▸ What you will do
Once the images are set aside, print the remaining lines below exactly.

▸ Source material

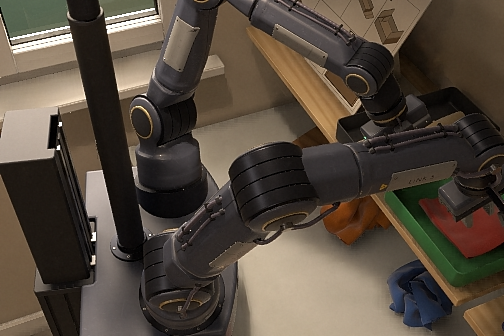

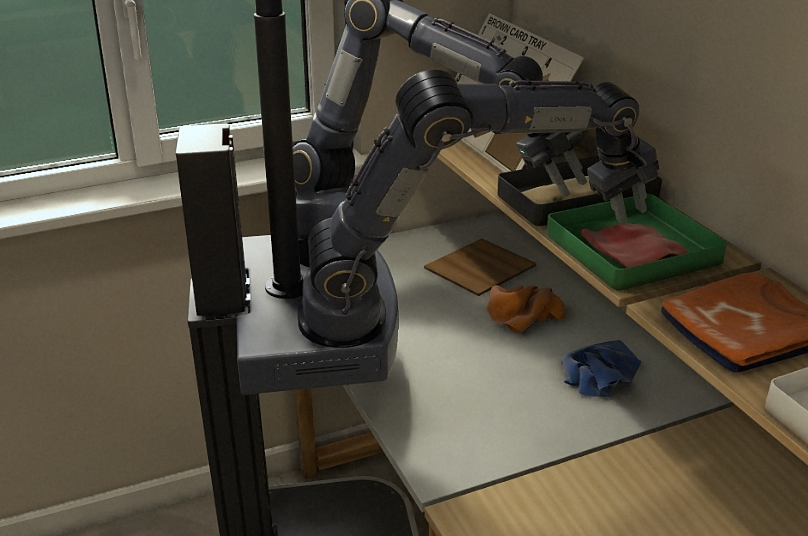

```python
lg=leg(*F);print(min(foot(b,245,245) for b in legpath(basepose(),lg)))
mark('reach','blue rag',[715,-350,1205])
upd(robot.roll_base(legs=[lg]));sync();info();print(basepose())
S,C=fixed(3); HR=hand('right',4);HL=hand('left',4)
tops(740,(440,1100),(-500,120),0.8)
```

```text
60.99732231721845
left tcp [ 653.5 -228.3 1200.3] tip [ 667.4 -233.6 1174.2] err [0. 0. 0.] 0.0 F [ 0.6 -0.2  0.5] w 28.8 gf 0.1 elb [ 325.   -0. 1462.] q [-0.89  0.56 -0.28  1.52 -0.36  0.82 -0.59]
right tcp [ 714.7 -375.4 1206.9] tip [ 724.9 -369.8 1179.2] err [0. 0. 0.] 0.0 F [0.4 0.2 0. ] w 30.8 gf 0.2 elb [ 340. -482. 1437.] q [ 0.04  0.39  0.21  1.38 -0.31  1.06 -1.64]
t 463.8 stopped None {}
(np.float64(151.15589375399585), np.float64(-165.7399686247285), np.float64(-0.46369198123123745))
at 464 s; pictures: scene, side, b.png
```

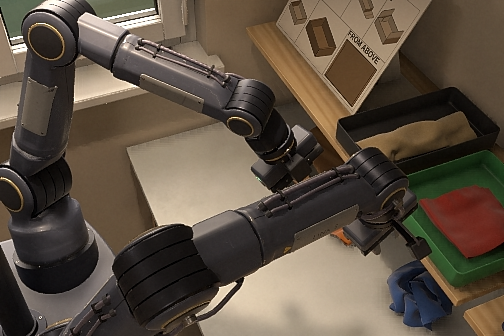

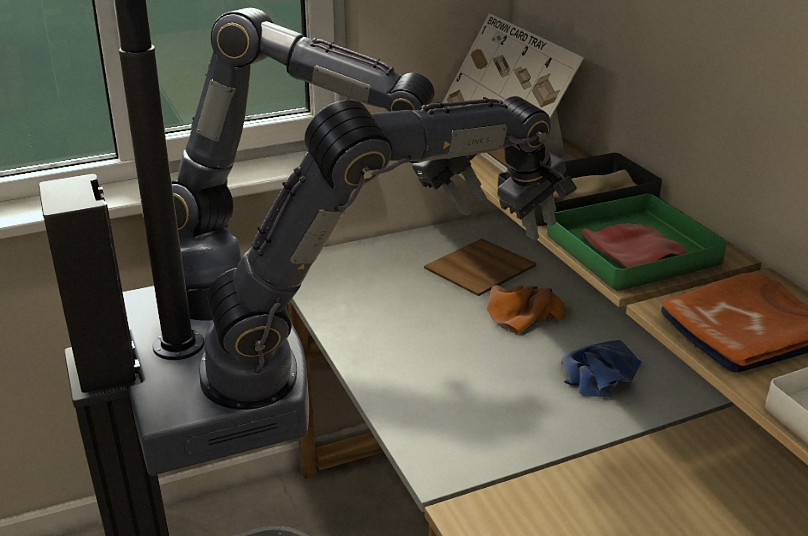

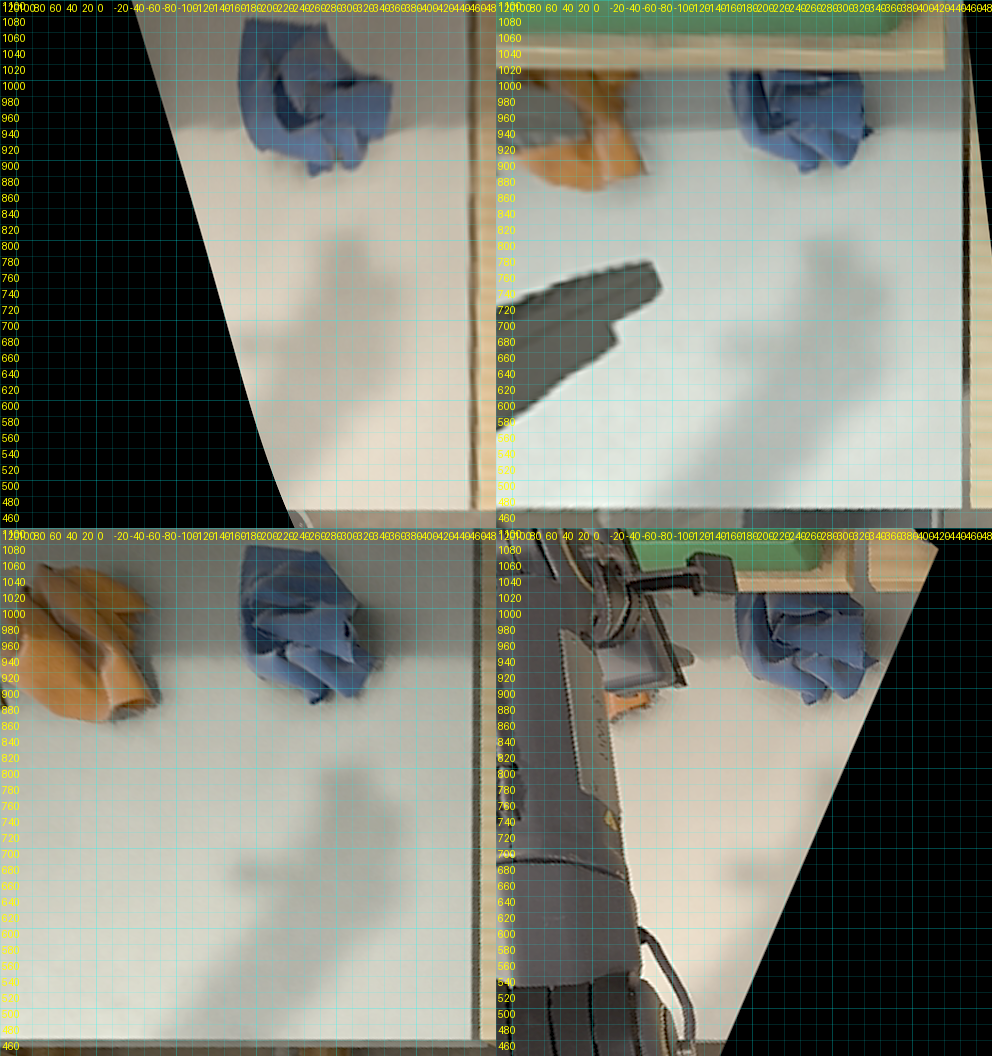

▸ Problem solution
```python
lg=leg(*F);print(min(foot(b,245,245) for b in legpath(basepose(),lg)))
mark('reach','blue rag',[715,-350,1205])
upd(robot.roll_base(legs=[lg]));sync();info();print(basepose())
S,C=fixed(3); HR=hand('right',4);HL=hand('left',4)
tops(740,(440,1100),(-500,120),0.8)
```

```text
60.99732231721845
left tcp [ 653.5 -228.3 1200.3] tip [ 667.4 -233.6 1174.2] err [0. 0. 0.] 0.0 F [ 0.6 -0.2  0.5] w 28.8 gf 0.1 elb [ 325.   -0. 1462.] q [-0.89  0.56 -0.28  1.52 -0.36  0.82 -0.59]
right tcp [ 714.7 -375.4 1206.9] tip [ 724.9 -369.8 1179.2] err [0. 0. 0.] 0.0 F [0.4 0.2 0. ] w 30.8 gf 0.2 elb [ 340. -482. 1437.] q [ 0.04  0.39  0.21  1.38 -0.31  1.06 -1.64]
t 463.8 stopped None {}
(np.float64(151.15589375399585), np.float64(-165.7399686247285), np.float64(-0.46369198123123745))
at 464 s; pictures: scene, side, b.png
```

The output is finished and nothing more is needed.